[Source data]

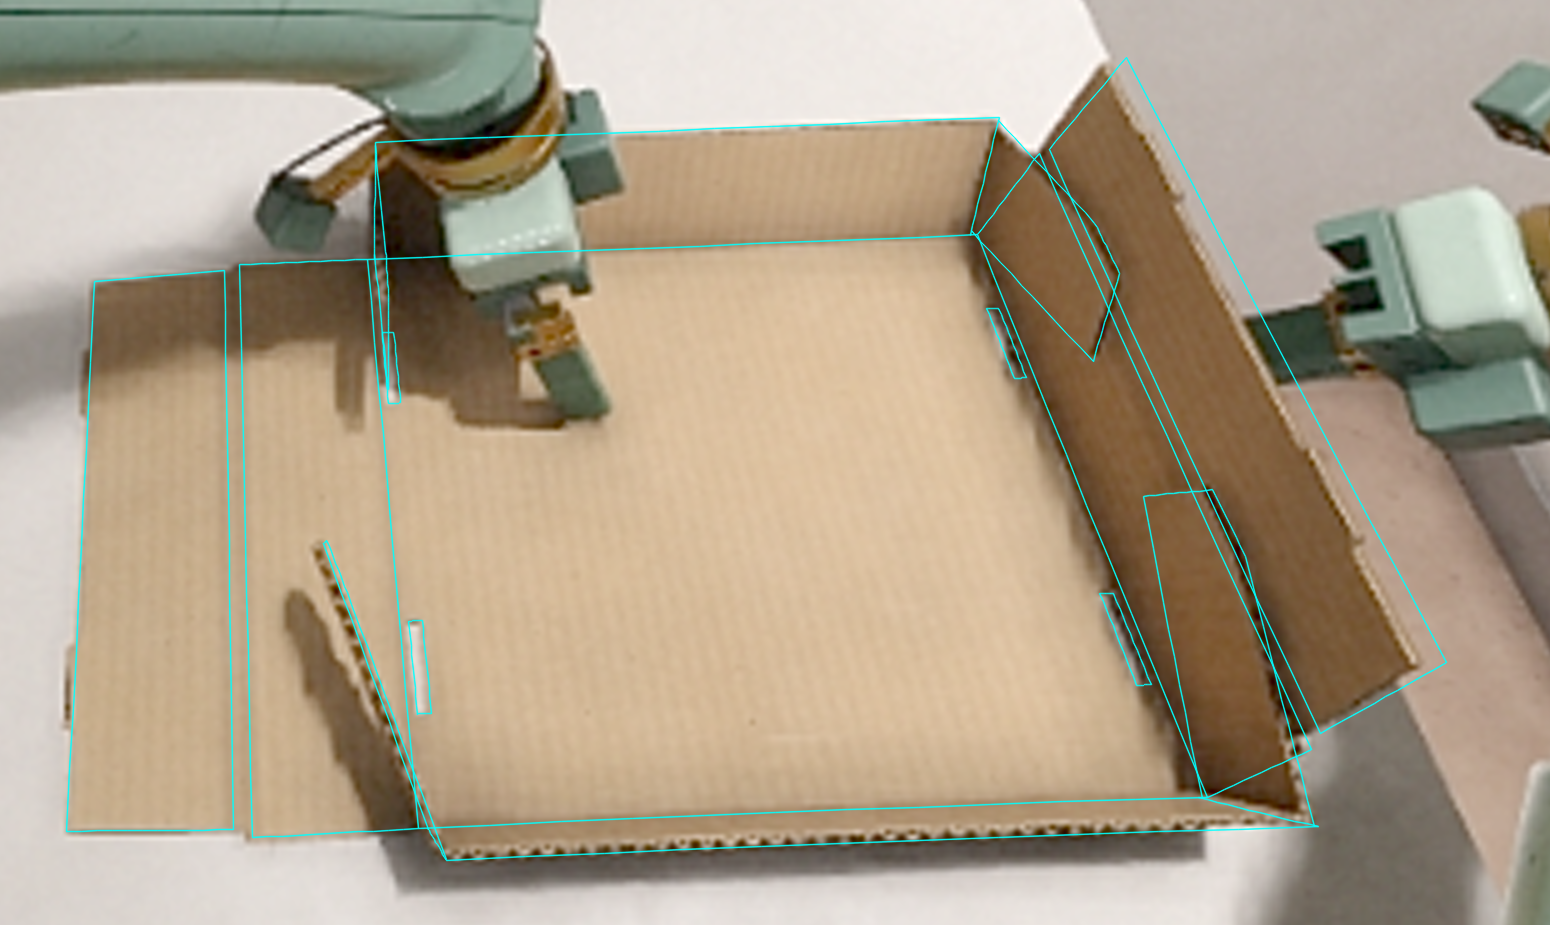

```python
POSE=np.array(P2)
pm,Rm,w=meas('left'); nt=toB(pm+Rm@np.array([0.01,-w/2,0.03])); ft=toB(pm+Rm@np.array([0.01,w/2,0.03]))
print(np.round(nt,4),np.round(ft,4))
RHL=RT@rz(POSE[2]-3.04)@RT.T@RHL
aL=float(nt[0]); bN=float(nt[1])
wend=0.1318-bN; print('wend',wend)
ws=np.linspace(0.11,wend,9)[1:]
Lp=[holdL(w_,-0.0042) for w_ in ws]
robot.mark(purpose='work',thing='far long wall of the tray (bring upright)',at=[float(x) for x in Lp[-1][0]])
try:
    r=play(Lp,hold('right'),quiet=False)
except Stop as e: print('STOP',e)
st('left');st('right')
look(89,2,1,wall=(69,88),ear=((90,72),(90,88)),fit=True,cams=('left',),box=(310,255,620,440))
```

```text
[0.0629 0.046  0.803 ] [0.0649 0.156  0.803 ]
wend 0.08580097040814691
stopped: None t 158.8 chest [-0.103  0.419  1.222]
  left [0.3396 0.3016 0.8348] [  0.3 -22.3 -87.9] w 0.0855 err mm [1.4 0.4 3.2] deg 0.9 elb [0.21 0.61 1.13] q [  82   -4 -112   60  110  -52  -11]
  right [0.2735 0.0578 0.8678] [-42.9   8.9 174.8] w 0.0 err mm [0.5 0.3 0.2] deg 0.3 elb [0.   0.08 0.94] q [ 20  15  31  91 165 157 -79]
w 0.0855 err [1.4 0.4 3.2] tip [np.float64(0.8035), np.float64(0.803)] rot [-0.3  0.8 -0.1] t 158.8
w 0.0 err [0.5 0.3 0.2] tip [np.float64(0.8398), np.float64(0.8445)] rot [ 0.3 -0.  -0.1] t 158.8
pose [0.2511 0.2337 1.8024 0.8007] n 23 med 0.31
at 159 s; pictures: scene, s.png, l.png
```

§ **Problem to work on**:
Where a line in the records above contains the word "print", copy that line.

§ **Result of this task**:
print(np.round(nt,4),np.round(ft,4))
wend=0.1318-bN; print('wend',wend)
except Stop as e: print('STOP',e)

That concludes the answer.